Would I have died if I hadn’t gotten the antibiotics? No. But I was pretty miserable. I was more worried about the kids. Strep throat can lead to scarlet fever in children. The infection can spread too. A little boy at my son’s school lost both his legs to an infection which started as strep.
As much as I love those antibiotics, I will tell you there have been other times when I’ve said, “no thanks,” and stuck to those home remedies. When Joseph was a few months old I had a case of mastitis. My midwife suggested belladonna instead of antibiotics. It worked great and now I keep it in the house to treat fevers and infections. Antibiotics pass through into breast milk and there are risks associated. At that time I wasn’t *that* miserable. Compare that to last week when I decided to assume the risk.
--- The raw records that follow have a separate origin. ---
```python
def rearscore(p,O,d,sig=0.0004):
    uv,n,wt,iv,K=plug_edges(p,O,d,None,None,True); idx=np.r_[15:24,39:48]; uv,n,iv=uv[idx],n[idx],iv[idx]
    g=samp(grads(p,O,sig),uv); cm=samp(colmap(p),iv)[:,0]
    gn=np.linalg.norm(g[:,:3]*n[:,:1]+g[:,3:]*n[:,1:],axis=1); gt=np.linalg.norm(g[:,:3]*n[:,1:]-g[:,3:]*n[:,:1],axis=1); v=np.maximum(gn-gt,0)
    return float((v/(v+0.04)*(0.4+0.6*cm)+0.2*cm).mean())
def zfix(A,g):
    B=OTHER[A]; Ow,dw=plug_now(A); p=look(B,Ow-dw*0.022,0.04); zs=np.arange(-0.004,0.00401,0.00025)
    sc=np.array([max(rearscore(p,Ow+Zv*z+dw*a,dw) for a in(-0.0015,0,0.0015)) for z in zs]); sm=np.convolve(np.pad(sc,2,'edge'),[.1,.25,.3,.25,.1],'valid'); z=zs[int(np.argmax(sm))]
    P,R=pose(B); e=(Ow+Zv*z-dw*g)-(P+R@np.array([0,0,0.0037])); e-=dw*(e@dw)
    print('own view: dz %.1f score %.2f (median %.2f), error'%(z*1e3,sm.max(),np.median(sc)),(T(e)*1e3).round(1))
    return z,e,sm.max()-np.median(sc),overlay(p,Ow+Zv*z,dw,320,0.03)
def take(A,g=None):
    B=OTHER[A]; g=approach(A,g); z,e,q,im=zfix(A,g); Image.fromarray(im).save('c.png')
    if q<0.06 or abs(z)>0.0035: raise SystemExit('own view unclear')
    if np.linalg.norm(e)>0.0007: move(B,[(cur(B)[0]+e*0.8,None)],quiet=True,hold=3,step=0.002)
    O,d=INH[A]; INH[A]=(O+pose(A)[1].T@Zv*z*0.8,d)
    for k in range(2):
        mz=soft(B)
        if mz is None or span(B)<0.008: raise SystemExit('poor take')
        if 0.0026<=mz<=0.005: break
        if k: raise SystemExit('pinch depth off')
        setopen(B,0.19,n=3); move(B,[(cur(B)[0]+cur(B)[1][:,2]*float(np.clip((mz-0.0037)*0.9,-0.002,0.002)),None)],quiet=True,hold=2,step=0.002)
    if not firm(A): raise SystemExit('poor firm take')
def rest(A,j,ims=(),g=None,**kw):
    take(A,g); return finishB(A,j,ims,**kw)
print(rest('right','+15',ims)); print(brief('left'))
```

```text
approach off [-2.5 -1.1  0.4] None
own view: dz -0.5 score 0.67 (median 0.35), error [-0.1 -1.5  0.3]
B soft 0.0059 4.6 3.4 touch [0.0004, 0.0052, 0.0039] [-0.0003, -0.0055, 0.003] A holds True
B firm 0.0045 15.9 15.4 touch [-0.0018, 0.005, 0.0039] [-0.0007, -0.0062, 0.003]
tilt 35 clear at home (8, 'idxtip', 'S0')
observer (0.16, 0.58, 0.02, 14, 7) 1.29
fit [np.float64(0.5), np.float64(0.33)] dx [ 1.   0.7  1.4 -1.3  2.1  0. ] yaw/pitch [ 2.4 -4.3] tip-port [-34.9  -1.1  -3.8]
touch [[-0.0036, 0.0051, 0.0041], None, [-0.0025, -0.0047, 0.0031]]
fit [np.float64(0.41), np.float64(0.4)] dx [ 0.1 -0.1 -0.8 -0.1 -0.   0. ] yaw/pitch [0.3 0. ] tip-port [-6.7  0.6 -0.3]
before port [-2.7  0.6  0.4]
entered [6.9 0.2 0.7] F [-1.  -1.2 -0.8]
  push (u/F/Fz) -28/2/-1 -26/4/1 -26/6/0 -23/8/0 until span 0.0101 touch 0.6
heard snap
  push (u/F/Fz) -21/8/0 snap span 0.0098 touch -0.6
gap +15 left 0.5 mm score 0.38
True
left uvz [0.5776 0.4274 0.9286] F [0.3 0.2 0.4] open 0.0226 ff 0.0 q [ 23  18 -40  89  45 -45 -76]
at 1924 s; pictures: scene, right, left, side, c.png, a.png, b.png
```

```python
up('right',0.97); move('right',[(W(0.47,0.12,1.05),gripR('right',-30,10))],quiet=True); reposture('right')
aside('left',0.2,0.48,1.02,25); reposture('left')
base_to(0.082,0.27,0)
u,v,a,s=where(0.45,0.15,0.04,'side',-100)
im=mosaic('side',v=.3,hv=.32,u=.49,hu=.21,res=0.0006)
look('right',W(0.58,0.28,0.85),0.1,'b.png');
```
We also gave up on antibiotics for poor Sophie when she was a baby. Her right ear canal was smaller than her left, and was prone to ear infections. Her ear infections seemed to come one right after the other. Usually I could tell it was coming and saw her regular doctor. One hit her while we were traveling and I took her to the ER. The ER doctor did not prescribe the antibiotics, but suggested we use frequent saline drops to keep her ears flushed and drained. She hasn’t had an ear infection since.
On a completely personal level, I want global action to make sure that antibiotics are around for those times when I really truly need them. November 18th is European Antibiotic Awareness Day . The purpose is to raise awareness about the threat to public health of antibiotic resistance and prudent antibiotic use. Fortunately, the European Union has banned the use of antibiotics as growth promoters in animals. Unfortunately, the US still allows this mis-use of antibiotics. According to an article in the medical journal, the Lancet, “Pigs, chickens, cows, fish and other animals consume the majority of the 100,000-200,000 tonnes (110,000-220,000 tons) of antibiotics manufactured each year, as farmers try to keep growing large and healthy animals under unsanitary conditions. The bacterial strains created in these conditions can spread to humans.” I’m a vegetarian, and we only buy eggs, milk, and meat that is certified antibiotic free, but this still affects us because the animal by products get into the system. See my graphic below to see why I care.
We have all heard how important it is to take all the pills given to us, and to dispose of them properly. This is great advice. However we are also getting some bad advice. Turn on the TV for more than a few minutes during flu season and you will see a commercial urging you to use antibacterial cleaners on your counter, or spray antibacterial aerosol on your door knobs. Most public places now a days offer you the opportunity to rub yourself down with antibacterial hand sanitizer. The dangerous ingredient found in many of these products is TRICLOSAN. This is dangerous in two ways. The first is that the FDA is currently researching and some evidence suggests that triclosan is speeding up the evolution of antibiotic resistant superbugs. The other is that children’s immune systems are not being properly developed by exposure to routine germs. For more information see my earlier post Get the Lead Out.
So the kids and I will keep taking our amoxicillin until its gone, and I remain thankful to the doctor who wrote the prescription and to the scientists who discovered it. I will say no thank you to practices that lead to drug resistant super bugs. If better information could spread like germs we would get the word out.